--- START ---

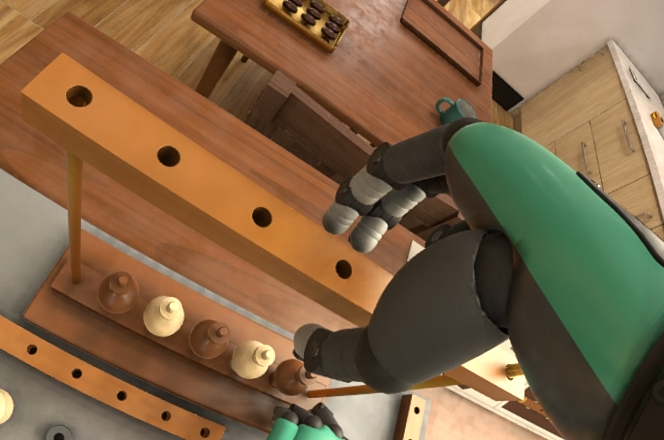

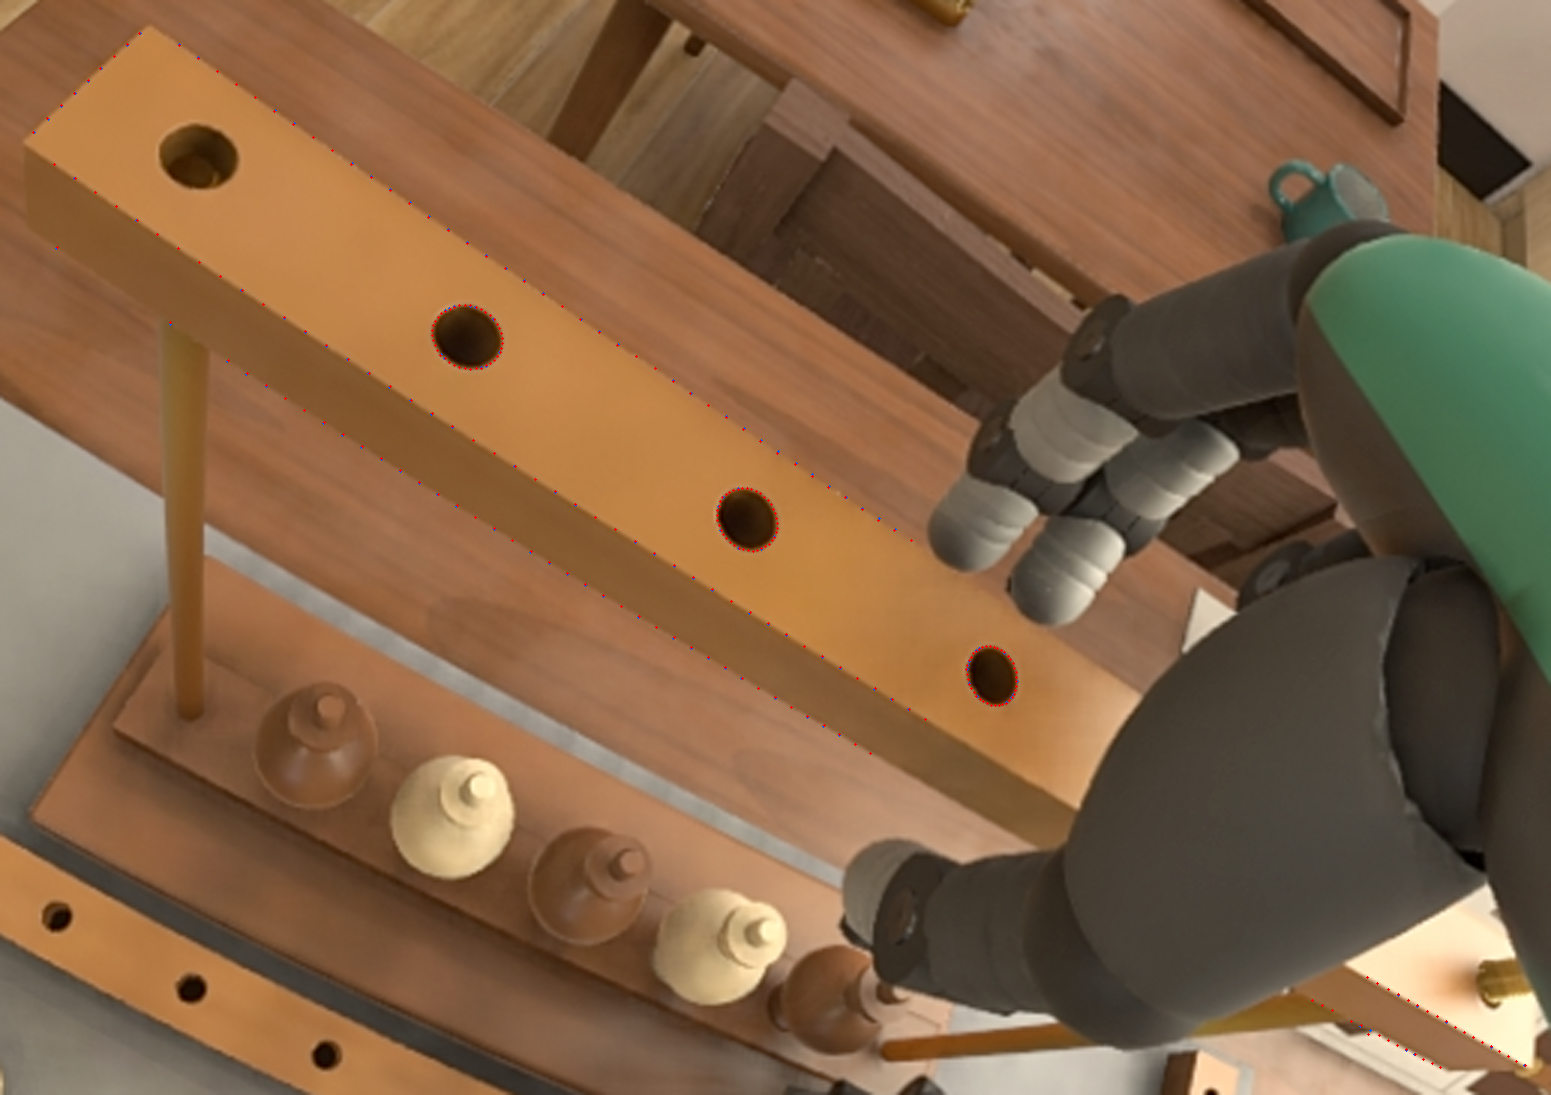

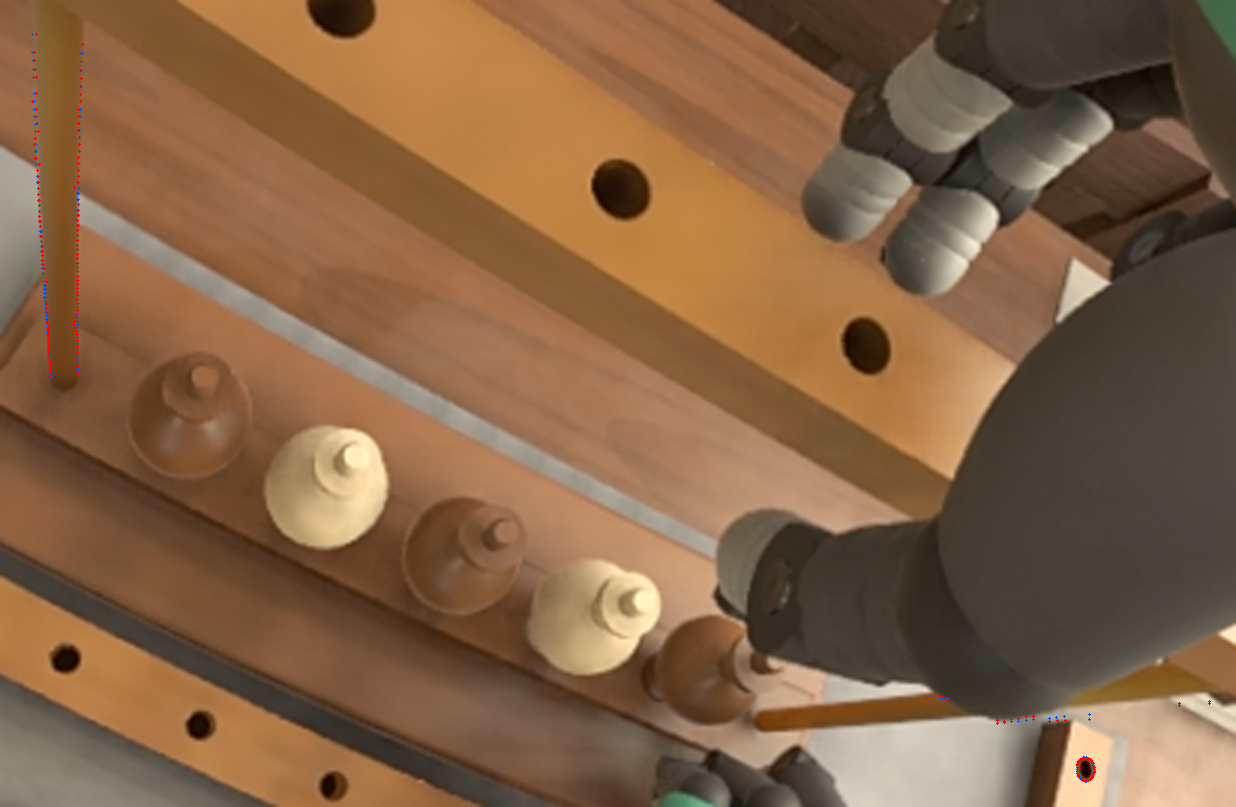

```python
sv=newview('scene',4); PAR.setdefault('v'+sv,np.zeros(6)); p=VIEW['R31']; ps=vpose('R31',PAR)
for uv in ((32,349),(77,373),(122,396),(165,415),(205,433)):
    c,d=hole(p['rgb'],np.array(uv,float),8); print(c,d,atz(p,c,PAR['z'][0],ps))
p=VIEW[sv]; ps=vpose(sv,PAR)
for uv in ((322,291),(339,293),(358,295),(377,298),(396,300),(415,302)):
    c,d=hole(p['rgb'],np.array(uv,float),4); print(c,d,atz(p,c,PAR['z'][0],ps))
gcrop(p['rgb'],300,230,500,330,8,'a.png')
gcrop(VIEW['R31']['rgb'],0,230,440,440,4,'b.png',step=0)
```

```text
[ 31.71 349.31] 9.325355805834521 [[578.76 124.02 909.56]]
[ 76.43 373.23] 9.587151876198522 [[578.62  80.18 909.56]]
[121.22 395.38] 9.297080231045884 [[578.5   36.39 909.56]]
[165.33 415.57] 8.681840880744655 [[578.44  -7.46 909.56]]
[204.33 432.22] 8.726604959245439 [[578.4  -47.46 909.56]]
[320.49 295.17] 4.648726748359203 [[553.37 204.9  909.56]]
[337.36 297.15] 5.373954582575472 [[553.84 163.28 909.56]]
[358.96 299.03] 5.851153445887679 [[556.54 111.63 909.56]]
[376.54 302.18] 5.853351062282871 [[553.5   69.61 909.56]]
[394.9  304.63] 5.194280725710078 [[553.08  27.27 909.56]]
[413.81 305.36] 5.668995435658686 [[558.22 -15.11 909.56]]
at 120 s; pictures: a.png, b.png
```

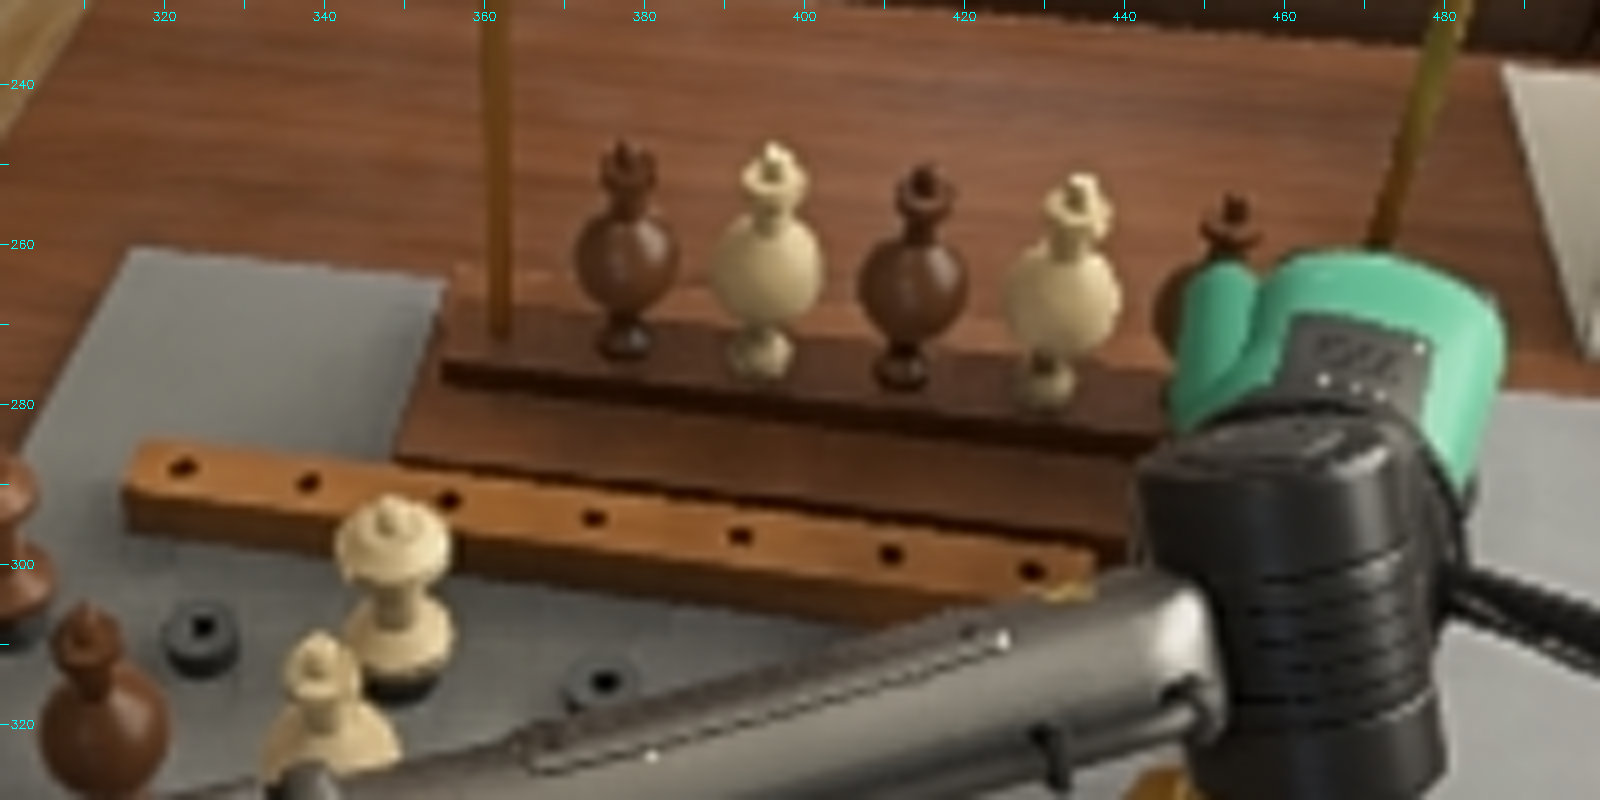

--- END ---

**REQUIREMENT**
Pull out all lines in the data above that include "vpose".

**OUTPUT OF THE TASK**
sv=newview('scene',4); PAR.setdefault('v'+sv,np.zeros(6)); p=VIEW['R31']; ps=vpose('R31',PAR)
p=VIEW[sv]; ps=vpose(sv,PAR)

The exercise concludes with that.